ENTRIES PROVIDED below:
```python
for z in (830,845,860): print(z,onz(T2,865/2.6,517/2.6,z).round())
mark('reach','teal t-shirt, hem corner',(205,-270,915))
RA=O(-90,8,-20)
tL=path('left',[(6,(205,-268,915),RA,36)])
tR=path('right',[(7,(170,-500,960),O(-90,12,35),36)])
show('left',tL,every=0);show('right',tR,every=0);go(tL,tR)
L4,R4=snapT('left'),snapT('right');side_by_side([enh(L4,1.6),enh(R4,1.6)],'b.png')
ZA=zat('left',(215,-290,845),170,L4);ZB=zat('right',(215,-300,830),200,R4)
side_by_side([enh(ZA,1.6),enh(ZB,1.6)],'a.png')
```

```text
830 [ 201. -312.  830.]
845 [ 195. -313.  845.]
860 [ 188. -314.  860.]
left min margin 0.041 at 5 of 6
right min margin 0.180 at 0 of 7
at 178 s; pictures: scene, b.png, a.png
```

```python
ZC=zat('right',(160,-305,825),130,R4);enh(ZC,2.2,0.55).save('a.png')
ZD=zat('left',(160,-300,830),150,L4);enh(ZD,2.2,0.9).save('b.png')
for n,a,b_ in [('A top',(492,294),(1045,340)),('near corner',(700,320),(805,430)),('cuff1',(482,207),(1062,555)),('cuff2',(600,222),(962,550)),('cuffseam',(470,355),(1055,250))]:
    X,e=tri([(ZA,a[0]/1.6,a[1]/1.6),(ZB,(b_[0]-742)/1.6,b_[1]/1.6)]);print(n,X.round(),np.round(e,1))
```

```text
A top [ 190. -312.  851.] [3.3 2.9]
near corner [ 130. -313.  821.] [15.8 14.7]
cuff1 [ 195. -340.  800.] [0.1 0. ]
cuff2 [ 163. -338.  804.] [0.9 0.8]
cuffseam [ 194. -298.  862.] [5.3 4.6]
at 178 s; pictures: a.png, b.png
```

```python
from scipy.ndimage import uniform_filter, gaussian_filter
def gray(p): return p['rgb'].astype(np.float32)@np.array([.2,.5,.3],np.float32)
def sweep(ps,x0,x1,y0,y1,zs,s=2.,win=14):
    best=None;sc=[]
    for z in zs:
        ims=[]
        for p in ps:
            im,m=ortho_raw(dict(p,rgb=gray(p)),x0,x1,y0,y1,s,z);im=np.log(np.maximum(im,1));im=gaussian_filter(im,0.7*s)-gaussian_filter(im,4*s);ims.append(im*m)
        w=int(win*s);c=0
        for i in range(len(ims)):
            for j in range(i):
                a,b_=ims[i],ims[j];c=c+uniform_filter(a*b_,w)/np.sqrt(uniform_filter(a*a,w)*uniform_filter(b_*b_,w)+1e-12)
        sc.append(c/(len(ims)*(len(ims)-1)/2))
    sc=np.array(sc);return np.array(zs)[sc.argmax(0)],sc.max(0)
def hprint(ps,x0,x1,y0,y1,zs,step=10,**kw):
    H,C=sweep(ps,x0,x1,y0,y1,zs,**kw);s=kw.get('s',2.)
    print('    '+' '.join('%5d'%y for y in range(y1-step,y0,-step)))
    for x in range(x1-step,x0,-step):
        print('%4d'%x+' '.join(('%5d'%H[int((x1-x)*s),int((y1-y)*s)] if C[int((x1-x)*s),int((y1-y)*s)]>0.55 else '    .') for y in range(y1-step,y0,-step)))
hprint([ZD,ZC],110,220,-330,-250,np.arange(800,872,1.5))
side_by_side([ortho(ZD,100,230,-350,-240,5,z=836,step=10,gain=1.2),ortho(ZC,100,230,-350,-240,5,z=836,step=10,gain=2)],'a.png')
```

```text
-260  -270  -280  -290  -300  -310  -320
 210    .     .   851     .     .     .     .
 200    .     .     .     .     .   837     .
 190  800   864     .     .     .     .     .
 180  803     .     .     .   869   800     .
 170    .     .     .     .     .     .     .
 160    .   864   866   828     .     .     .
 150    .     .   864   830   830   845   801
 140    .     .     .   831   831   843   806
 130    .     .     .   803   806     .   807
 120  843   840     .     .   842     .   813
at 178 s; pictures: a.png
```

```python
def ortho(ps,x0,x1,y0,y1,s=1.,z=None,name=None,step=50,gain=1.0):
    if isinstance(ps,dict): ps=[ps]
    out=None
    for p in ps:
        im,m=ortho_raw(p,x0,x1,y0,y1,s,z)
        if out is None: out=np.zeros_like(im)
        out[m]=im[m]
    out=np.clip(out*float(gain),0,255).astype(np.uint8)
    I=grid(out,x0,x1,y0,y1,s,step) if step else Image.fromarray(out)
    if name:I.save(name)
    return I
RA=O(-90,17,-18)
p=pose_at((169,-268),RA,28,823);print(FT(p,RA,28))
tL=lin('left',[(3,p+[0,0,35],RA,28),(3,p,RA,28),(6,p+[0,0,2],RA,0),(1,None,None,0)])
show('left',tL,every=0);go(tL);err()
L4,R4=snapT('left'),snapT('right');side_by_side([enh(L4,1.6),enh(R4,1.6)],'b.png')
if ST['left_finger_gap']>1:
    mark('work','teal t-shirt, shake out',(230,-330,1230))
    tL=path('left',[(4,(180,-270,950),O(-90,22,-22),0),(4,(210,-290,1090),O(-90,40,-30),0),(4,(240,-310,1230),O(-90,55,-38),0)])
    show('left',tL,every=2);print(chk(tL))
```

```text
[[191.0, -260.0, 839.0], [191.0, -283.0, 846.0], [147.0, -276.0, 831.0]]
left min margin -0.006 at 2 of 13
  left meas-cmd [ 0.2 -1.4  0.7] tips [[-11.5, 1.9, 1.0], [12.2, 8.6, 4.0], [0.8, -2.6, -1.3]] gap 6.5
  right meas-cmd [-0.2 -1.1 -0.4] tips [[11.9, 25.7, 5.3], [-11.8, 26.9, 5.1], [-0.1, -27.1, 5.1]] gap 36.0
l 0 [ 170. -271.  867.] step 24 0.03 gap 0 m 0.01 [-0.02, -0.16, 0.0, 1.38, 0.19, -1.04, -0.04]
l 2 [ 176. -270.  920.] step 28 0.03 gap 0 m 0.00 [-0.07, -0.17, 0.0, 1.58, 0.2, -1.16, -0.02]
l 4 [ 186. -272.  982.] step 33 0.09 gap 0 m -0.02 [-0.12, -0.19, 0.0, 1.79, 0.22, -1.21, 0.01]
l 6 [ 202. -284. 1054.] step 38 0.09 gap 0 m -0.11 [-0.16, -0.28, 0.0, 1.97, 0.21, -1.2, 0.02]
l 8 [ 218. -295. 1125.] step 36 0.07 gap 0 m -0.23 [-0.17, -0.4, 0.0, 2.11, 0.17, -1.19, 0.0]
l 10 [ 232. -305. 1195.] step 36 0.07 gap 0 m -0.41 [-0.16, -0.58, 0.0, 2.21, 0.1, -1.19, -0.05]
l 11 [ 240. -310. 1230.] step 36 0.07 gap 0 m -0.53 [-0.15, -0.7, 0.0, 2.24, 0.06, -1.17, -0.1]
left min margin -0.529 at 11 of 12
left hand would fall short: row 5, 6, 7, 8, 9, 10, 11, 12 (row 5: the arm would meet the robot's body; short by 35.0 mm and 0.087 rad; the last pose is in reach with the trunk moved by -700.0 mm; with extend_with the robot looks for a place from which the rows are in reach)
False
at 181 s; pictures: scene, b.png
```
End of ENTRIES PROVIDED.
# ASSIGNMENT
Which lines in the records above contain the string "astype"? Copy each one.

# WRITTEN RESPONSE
def gray(p): return p['rgb'].astype(np.float32)@np.array([.2,.5,.3],np.float32)
    out=np.clip(out*float(gain),0,255).astype(np.uint8)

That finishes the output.